Enhancing Accessibility of Rural Populations through Vehicle-based Services
Clemens Pizzinini, Nils Justen, David Ziegler, Markus Lienkamp
TL;DR
The paper addresses rural accessibility gaps in Sub-Saharan Africa by enabling mobile, vehicle-based public services (healthcare, education, energy, and water) through a GIS-driven, demand-aware clustering approach that places service stops within a 5 km catchment. It introduces a data-light methodology with an Accessibility Scaling Factor $A_i = d_i / d_{max}$ and a k-means clustering workflow to derive road-aligned vehicle stops, without requiring preselected candidate locations. In a case study in Bekoji, Ethiopia, 45 vehicle stops can address a substantial portion of addressable demand across services (e.g., Energy ~58%, Water ~62%, Education ~61%, ANC ~39%), with robust performance against boundary changes and superior coverage compared to random stop placements. The approach provides decision-makers with a transparent visualization of trade-offs between investment and service coverage, supports spatial-justice-oriented prioritization, and offers a scalable framework for planning mobile public-service delivery in rural SSA.
Abstract
Improving access to essential public services like healthcare and education is crucial for human development, particularly in rural Sub-Saharan Africa. However, limited reliable transportation and sparse public facilities present significant challenges.

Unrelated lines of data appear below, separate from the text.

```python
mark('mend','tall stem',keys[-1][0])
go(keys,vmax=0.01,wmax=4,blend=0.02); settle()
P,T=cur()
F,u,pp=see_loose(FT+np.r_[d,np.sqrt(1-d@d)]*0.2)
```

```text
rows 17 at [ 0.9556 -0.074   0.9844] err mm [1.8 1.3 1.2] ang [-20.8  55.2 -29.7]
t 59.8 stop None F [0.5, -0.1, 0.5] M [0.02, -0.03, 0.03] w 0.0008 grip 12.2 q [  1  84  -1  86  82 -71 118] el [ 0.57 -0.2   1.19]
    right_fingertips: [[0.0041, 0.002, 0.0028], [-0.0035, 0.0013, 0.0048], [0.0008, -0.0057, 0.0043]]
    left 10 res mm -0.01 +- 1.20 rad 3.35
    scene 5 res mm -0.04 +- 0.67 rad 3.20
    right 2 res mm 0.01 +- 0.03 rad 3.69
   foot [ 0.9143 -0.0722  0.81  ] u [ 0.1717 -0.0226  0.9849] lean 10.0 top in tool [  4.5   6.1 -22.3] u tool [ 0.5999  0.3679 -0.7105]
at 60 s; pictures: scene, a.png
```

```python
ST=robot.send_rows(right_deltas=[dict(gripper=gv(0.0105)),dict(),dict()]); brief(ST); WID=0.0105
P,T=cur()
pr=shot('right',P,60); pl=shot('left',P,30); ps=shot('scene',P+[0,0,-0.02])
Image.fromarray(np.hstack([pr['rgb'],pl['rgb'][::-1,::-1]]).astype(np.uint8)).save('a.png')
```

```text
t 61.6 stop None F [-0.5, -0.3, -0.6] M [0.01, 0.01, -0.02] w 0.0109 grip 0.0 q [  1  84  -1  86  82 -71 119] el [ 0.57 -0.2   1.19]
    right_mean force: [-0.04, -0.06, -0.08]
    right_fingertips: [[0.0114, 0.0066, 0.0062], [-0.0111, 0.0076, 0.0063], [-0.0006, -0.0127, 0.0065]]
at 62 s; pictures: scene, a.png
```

Mobile facilities like mobile clinics offer a cost-effective solution to enhance spatial accessibility for the rural population.Public authorities require detailed demand distribution data to allocate resources efficiently and maximize the impact of mobile facilities. This includes determining optimal vehicle service stop locations and estimating operational costs. Our integrated approach utilizes GIS data and an accessibility scaling factor to assess spatial accessibility for rural populations. We tailor demand structures to account for remote and underserved populations. To reduce average travel distances to 5 km, we apply a clustering algorithm and optimize vehicle service stop locations. In a case study in rural Ethiopia, focusing on four key public services, our analysis demonstrates that mobile facilities can address 39-62\% of unmet demand, even in areas with widely dispersed populations. This approach aids decision-makers, including fleet operators, policymakers, and public authorities in Sub-Saharan Africa, during project evaluation and planning for mobile facilities. By enhancing spatial accessibility and optimizing resource allocation, our methodology contributes to the effective delivery of essential public services to underserved populations.